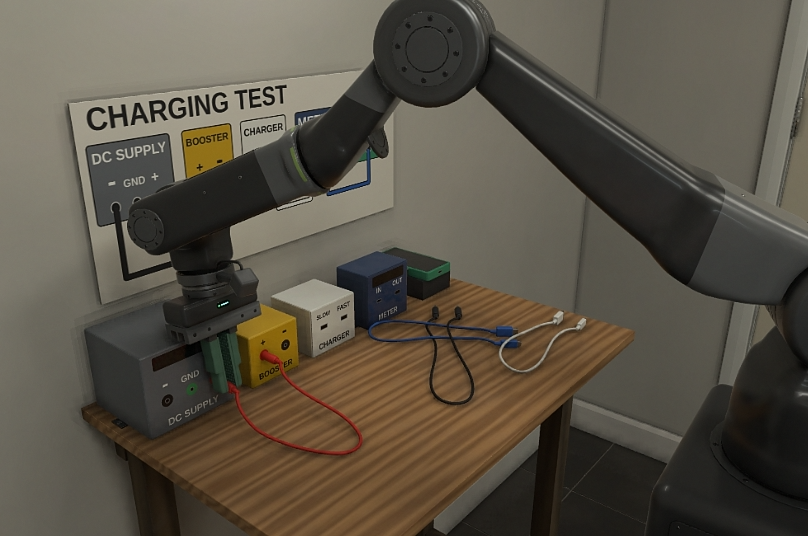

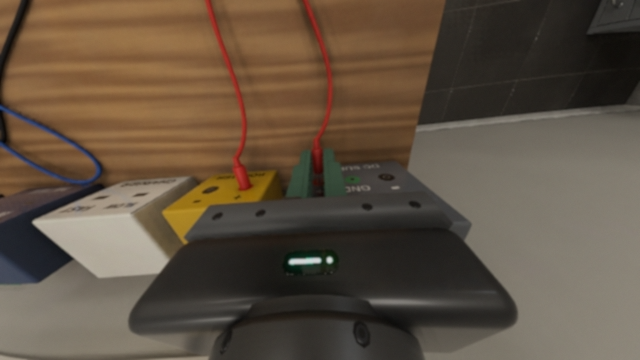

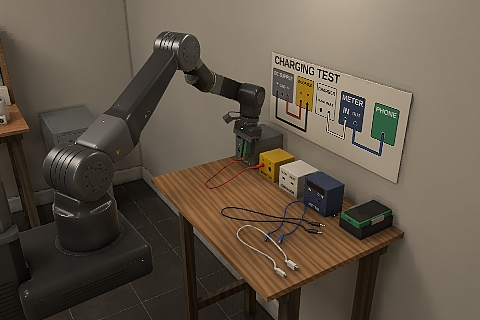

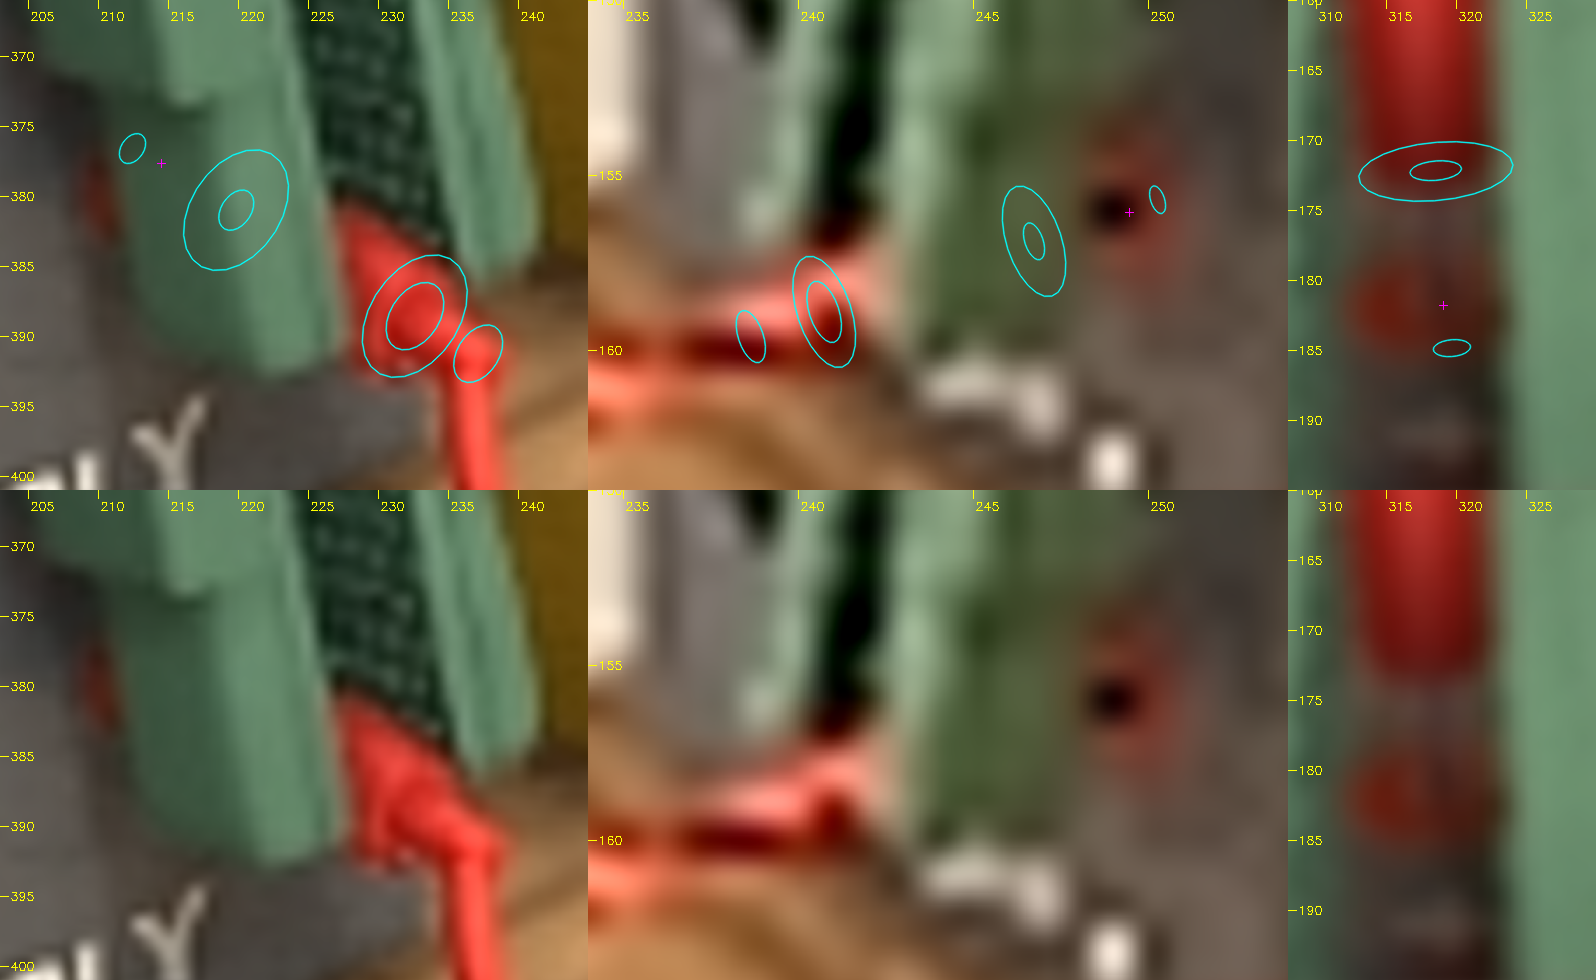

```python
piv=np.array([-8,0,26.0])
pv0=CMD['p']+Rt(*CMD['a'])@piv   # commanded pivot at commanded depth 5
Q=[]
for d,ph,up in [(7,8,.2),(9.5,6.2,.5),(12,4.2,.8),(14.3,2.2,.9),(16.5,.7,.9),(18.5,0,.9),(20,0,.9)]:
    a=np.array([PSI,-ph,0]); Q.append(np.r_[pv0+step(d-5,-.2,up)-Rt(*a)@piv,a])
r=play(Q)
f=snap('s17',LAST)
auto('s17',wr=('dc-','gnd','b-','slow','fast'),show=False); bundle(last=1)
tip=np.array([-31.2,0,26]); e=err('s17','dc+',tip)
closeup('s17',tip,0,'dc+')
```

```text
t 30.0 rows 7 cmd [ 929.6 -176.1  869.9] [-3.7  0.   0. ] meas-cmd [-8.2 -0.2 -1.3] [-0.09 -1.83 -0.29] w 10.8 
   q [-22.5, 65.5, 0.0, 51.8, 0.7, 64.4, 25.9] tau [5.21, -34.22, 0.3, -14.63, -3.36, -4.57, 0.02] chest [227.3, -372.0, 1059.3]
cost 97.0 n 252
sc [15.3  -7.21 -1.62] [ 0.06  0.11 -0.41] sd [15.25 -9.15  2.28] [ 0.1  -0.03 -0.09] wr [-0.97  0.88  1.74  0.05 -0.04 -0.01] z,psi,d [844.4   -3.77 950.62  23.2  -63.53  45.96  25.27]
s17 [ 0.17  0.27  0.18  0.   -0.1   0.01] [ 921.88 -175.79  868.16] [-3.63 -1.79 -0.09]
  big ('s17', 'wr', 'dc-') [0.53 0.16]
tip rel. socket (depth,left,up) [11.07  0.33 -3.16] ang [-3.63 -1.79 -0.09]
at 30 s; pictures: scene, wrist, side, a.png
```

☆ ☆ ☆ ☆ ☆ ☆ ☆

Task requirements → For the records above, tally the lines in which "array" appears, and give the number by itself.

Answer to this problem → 3